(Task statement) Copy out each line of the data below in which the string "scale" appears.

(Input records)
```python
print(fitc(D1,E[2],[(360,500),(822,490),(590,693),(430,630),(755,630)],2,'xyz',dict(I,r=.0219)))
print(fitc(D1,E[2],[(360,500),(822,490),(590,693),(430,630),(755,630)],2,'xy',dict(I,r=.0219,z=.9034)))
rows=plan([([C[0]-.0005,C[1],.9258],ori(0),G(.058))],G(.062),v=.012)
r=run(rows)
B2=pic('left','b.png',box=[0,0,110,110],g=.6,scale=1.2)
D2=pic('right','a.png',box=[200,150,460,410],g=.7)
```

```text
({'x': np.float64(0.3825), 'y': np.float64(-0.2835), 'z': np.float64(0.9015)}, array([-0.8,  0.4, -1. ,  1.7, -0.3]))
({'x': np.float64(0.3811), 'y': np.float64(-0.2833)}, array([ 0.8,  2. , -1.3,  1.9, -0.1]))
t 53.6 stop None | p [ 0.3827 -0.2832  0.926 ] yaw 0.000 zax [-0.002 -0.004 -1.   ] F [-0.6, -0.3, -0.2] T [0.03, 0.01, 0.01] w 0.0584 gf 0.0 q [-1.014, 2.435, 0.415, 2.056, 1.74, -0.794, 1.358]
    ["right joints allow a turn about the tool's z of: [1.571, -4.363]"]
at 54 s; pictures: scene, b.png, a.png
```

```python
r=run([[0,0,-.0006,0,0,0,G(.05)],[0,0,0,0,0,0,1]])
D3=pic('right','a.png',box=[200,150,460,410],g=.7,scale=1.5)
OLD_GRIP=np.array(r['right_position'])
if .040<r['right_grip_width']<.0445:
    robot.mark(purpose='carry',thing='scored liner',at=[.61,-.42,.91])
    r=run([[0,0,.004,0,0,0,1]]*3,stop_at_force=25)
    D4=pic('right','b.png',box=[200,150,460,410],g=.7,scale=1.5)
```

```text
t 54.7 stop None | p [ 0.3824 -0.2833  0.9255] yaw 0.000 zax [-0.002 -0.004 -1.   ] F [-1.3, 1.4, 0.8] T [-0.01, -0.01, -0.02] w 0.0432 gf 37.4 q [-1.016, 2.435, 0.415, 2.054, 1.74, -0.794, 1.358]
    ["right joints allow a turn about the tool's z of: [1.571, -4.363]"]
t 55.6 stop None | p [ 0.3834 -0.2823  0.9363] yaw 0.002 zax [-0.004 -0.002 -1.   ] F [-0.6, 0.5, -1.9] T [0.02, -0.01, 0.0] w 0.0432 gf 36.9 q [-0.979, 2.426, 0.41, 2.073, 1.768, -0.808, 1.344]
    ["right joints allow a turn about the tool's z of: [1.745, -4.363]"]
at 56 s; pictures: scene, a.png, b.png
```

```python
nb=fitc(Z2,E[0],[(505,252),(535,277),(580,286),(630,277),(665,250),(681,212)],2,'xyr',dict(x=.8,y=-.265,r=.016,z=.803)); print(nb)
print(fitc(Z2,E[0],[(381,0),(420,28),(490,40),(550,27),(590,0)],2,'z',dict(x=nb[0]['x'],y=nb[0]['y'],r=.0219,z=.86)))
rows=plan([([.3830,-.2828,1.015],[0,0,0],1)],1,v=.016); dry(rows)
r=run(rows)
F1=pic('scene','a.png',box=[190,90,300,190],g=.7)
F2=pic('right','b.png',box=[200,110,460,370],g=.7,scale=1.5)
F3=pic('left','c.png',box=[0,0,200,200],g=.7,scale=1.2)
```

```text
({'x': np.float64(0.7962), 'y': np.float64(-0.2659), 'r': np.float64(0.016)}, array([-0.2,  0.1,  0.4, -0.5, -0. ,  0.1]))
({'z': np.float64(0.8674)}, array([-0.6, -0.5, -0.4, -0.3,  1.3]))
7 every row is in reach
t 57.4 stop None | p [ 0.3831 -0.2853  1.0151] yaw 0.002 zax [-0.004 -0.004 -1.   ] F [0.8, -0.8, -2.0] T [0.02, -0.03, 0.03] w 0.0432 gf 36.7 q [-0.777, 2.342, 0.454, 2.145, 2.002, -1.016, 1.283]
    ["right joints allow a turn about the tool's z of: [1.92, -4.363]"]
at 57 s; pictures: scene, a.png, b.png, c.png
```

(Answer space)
B2=pic('left','b.png',box=[0,0,110,110],g=.6,scale=1.2)
D3=pic('right','a.png',box=[200,150,460,410],g=.7,scale=1.5)
    D4=pic('right','b.png',box=[200,150,460,410],g=.7,scale=1.5)
F2=pic('right','b.png',box=[200,110,460,370],g=.7,scale=1.5)
F3=pic('left','c.png',box=[0,0,200,200],g=.7,scale=1.2)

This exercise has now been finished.